From School Library Journal:
Grade 5-8-How would Sacagawea recount the story of her life to her son Pomp, who was just a baby when they crossed the uncharted West with Lewis and Clark? As this novel opens, the boy is six, traveling with his parents on a flatboat to St. Louis for a reunion with William Clark, who will oversee Pomp's formal education. The familiar passing landscape prompts Sacagawea to weave her story for her inquisitive son, who learns that his mother's journey was the culmination of an already extraordinary life. Sacagawea tells of being kidnapped at age 11 by hostile Hidatsa, married at age 13 to a man who won her as a gambling prize, and introduced to Lewis and Clark at age 16, taking an unwitting step into history as their interpreter and guide. Her eyewitness account of the journey details all its legendary hardships and triumphs, and while those events still make for exciting reading, this novel is most memorable for the flesh-and-blood Shoshoni woman who emerges from its pages.
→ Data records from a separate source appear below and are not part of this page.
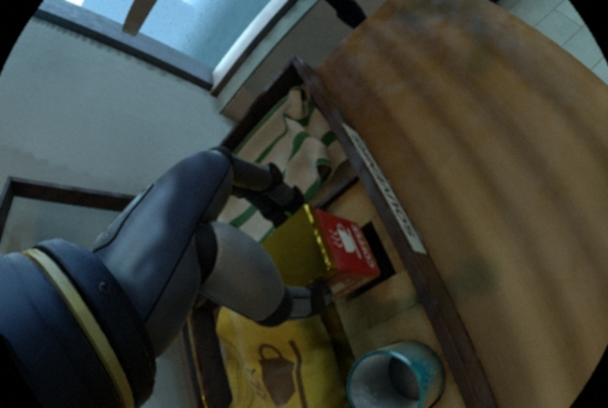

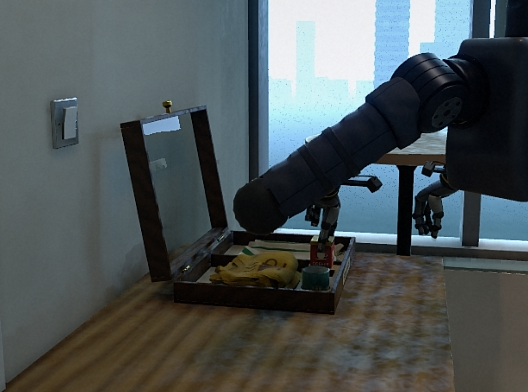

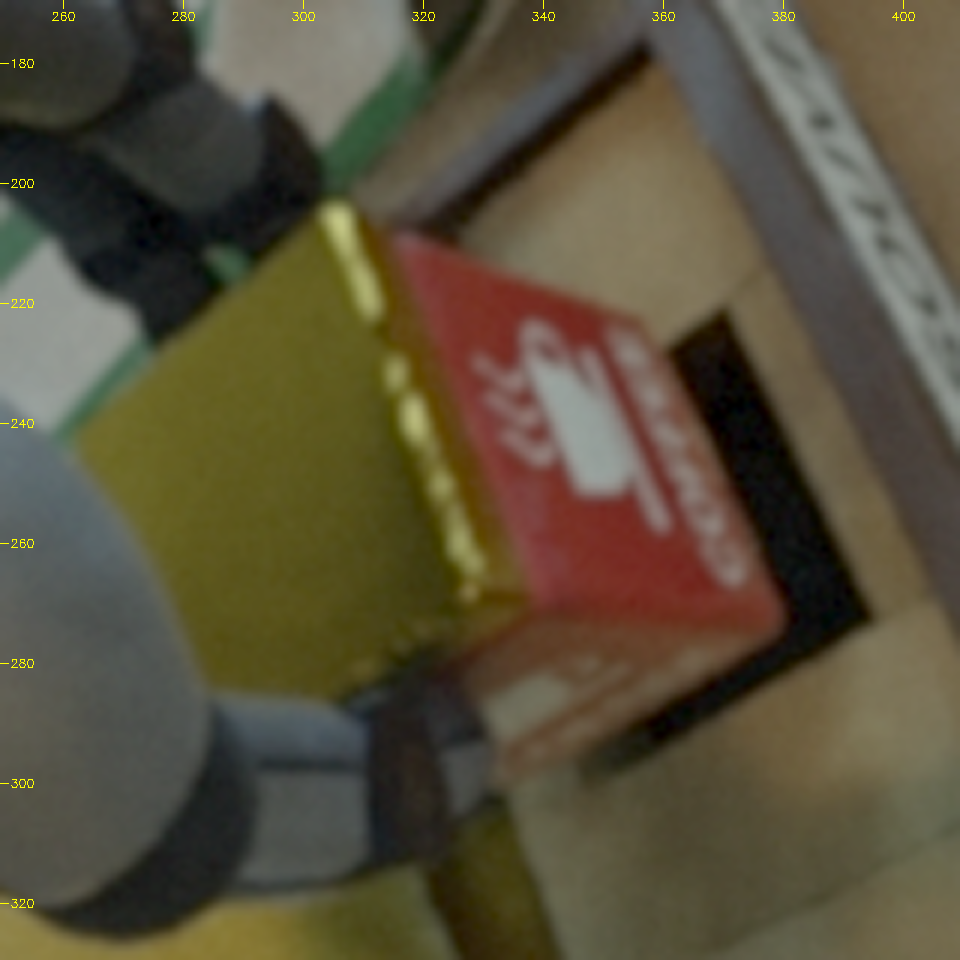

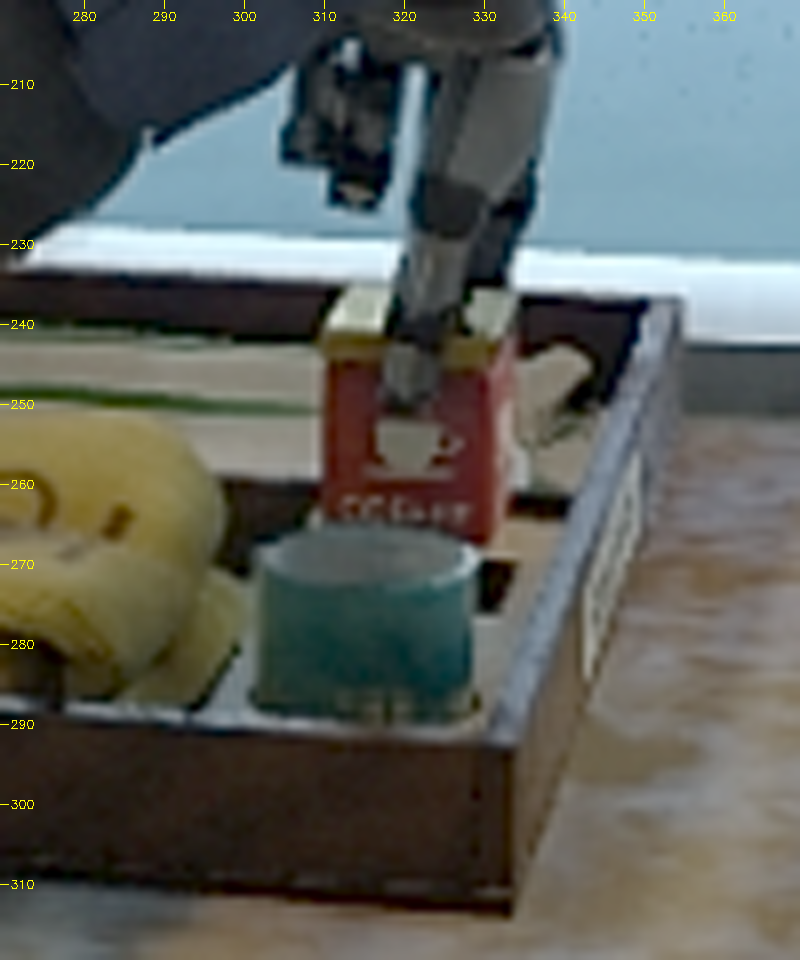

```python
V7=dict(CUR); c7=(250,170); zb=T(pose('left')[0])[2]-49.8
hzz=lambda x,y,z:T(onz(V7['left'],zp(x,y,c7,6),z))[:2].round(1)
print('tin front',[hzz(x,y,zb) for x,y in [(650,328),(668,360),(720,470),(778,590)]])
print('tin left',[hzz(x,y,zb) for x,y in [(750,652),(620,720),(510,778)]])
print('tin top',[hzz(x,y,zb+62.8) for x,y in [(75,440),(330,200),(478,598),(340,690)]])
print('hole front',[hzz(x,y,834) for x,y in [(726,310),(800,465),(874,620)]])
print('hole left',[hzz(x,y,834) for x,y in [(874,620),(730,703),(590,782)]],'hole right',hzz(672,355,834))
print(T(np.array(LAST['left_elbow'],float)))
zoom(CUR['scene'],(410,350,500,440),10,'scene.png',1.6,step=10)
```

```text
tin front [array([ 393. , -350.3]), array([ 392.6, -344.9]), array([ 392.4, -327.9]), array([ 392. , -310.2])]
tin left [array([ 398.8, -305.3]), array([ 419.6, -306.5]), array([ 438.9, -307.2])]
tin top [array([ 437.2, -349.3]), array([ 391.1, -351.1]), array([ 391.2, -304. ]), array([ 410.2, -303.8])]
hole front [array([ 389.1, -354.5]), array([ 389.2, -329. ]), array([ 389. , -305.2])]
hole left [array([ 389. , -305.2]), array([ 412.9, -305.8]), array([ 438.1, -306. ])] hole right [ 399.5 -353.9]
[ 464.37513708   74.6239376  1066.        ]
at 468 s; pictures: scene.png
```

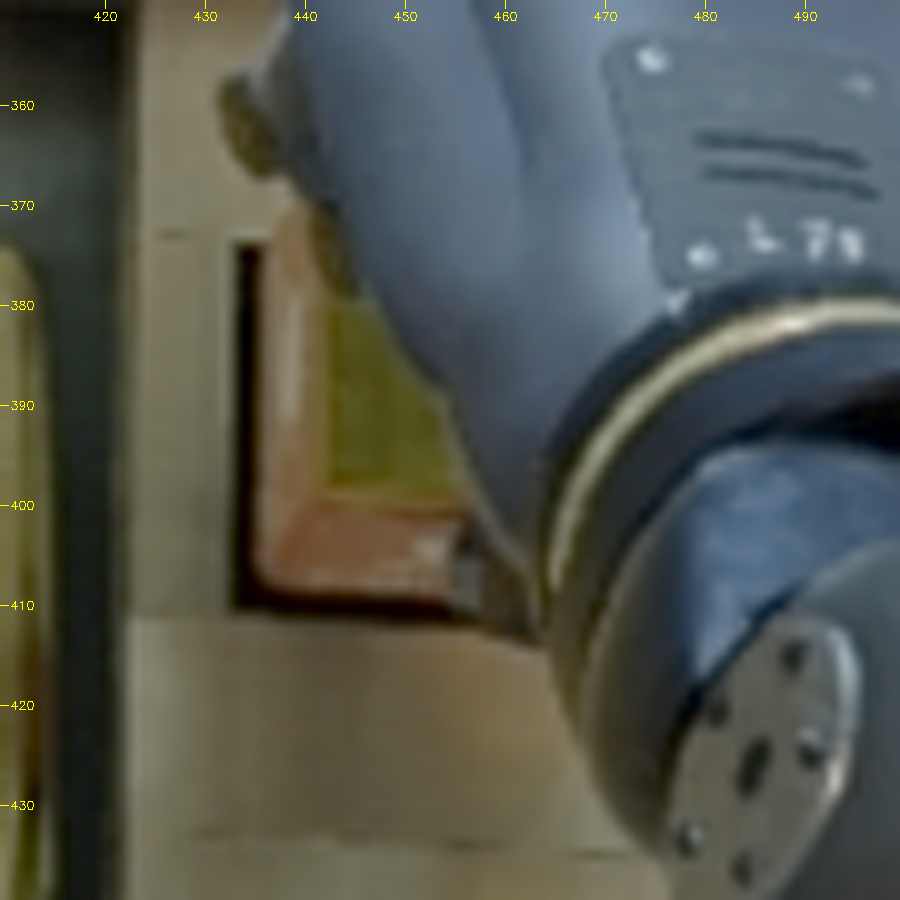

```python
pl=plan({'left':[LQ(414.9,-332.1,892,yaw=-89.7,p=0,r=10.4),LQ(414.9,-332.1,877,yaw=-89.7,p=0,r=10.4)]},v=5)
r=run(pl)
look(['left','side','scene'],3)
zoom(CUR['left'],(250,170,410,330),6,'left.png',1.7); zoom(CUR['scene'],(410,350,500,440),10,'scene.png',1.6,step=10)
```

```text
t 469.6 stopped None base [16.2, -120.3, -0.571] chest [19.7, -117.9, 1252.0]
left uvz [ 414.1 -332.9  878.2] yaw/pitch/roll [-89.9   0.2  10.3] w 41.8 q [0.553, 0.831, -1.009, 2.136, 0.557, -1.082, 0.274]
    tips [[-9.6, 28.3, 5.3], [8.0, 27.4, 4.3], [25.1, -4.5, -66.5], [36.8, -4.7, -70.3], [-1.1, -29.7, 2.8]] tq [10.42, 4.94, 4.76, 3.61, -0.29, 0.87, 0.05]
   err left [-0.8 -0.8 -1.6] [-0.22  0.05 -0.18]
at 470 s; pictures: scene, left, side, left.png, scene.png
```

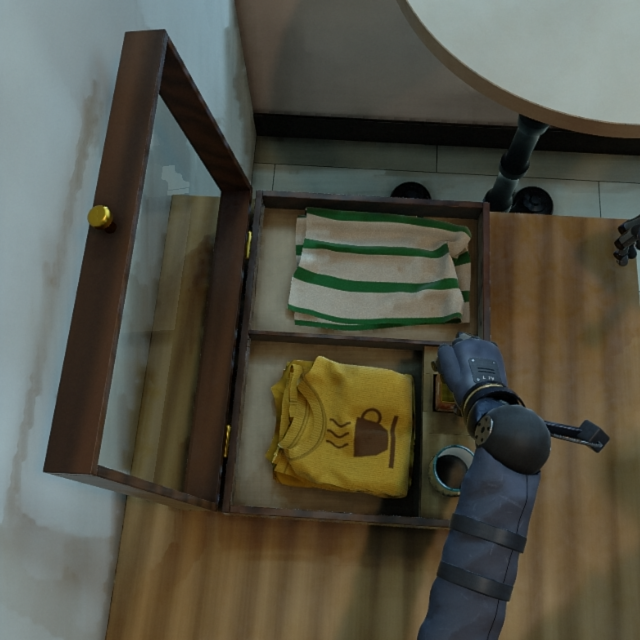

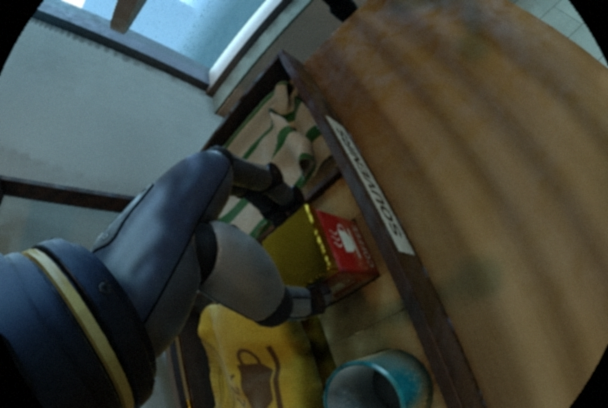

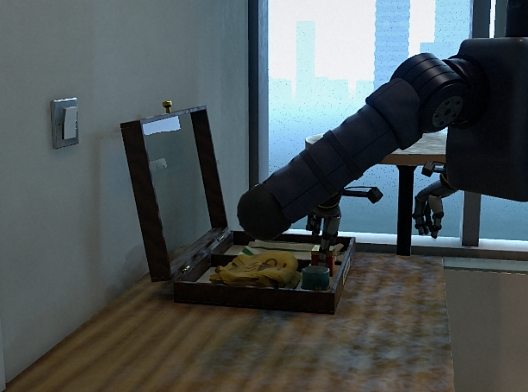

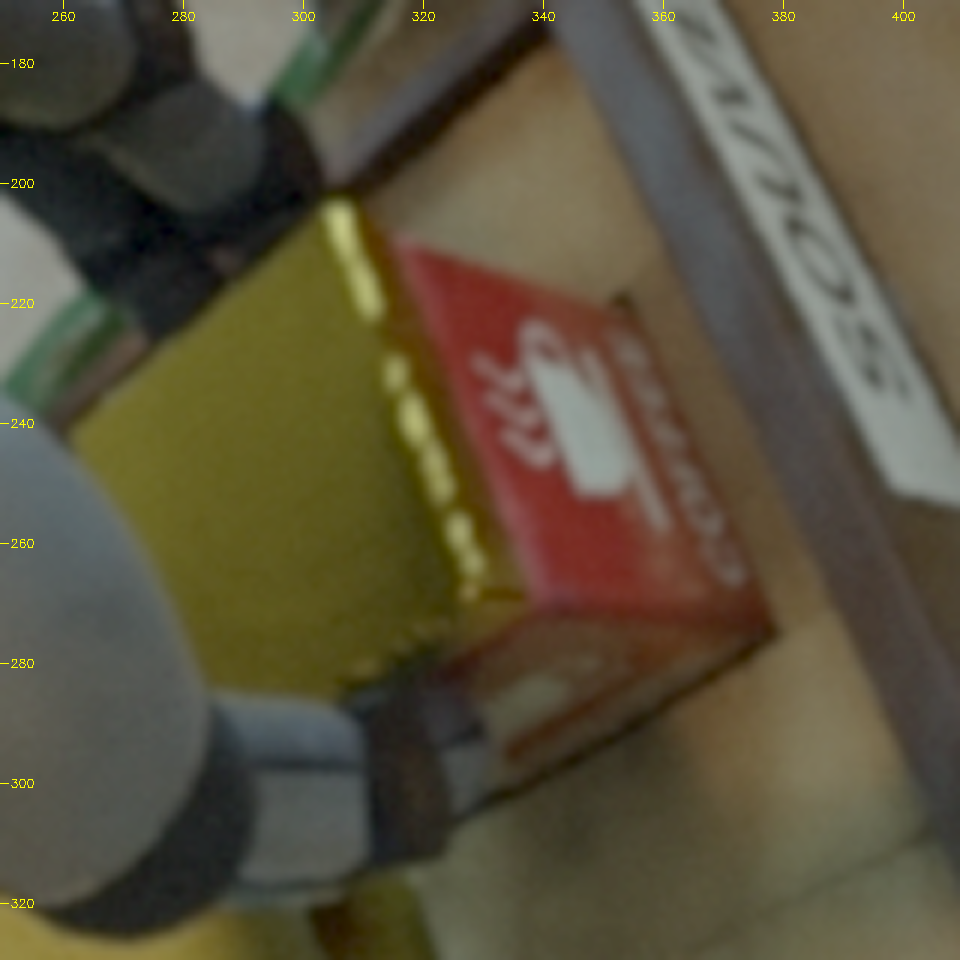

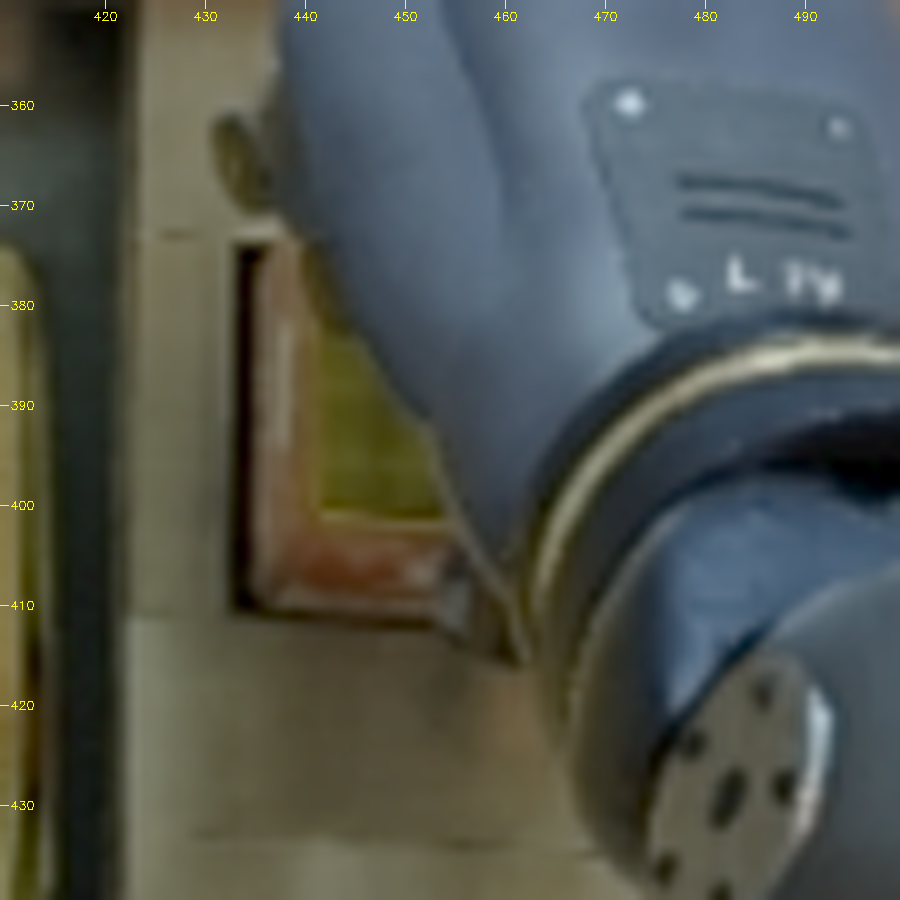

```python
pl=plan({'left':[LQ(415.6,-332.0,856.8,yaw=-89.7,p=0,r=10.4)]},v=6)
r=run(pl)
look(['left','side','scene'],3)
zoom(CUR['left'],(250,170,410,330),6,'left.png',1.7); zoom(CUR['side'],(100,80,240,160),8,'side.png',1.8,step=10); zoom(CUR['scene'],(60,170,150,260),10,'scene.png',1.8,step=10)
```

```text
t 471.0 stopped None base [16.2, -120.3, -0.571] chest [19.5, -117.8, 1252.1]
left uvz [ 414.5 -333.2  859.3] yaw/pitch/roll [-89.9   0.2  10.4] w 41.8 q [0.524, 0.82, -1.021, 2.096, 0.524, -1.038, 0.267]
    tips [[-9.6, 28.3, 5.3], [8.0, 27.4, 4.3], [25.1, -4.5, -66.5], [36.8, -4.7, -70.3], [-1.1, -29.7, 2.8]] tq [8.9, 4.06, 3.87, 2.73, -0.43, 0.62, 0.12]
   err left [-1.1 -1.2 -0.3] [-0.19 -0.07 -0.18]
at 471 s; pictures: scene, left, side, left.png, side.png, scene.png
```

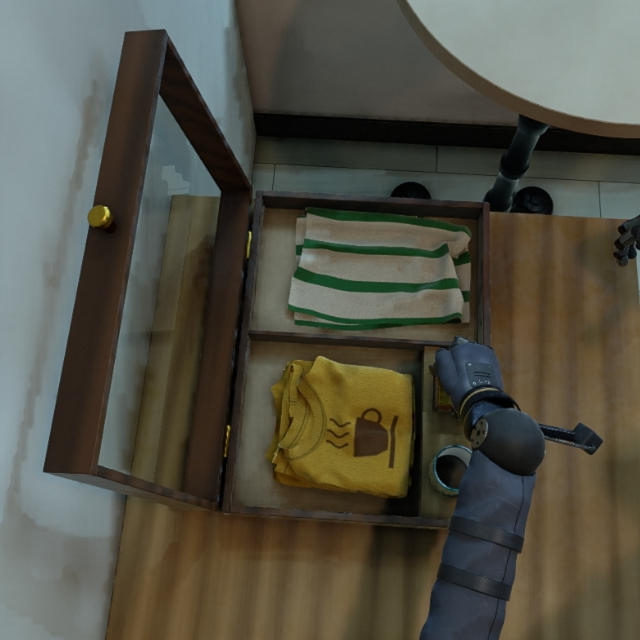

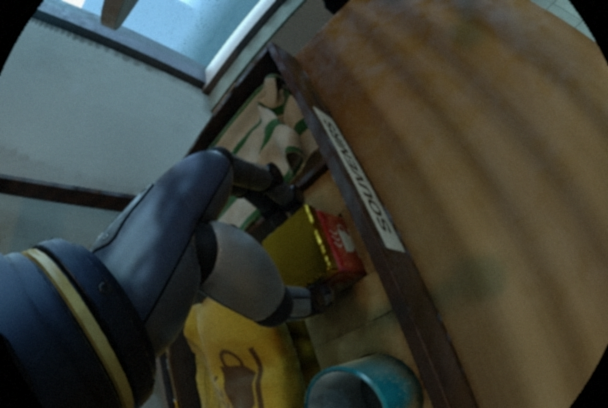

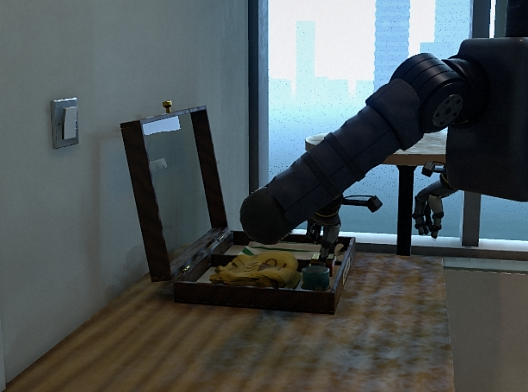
Sacagawea is revealed as a complex personality: a protective mother, a skilled navigator, and a brave negotiator who often saves the expedition from disaster. Her unique insight energizes this story and lifts it beyond mere adventure. It will have tremendous appeal for readers perhaps too young for Scott O'Dell's Streams to the River, River to the Sea (Houghton, 1986), another superb novel featuring a first-person narrative by Sacagawea.
William McLoughlin, Brookside School, Worthington, OH
Copyright 2000 Reed Business Information, Inc.
From Publishers Weekly:
The authors of Off the Map: The Journals of Lewis and Clark return to the story of those explorers' famous expedition, this time imagining the point of view of Sacagawea, Lewis and Clark's Shoshoni guide. Sacagawea is kidnapped by a neighboring tribe at age 11, then married off to a white trader. Shortly after the birth of her first son, Pomp, 15-year-old Sacagawea and her translator husband join the captains and their crew on their long, arduous journey west. Sacagawea secretly plans to abandon the party once she reaches her native village, but after spending months weathering hardships--illnesses, near drownings, attacks by grizzly bears, plagues of mosquitoes--her loyalties gradually shift. Sacagawea's detailed observations of nature ("I truly loved these tall white birds with their black wing tips. Their calls echoed over the river like the distant whooping of hunters jubilant after a successful hunt") and her practice of survival skills offset a certain patness in the diction ("My heart soared like the eagle") and provide insight into the discoveries and tribulations of both settlers and Native Americans. Ages 8-12. (Nov.)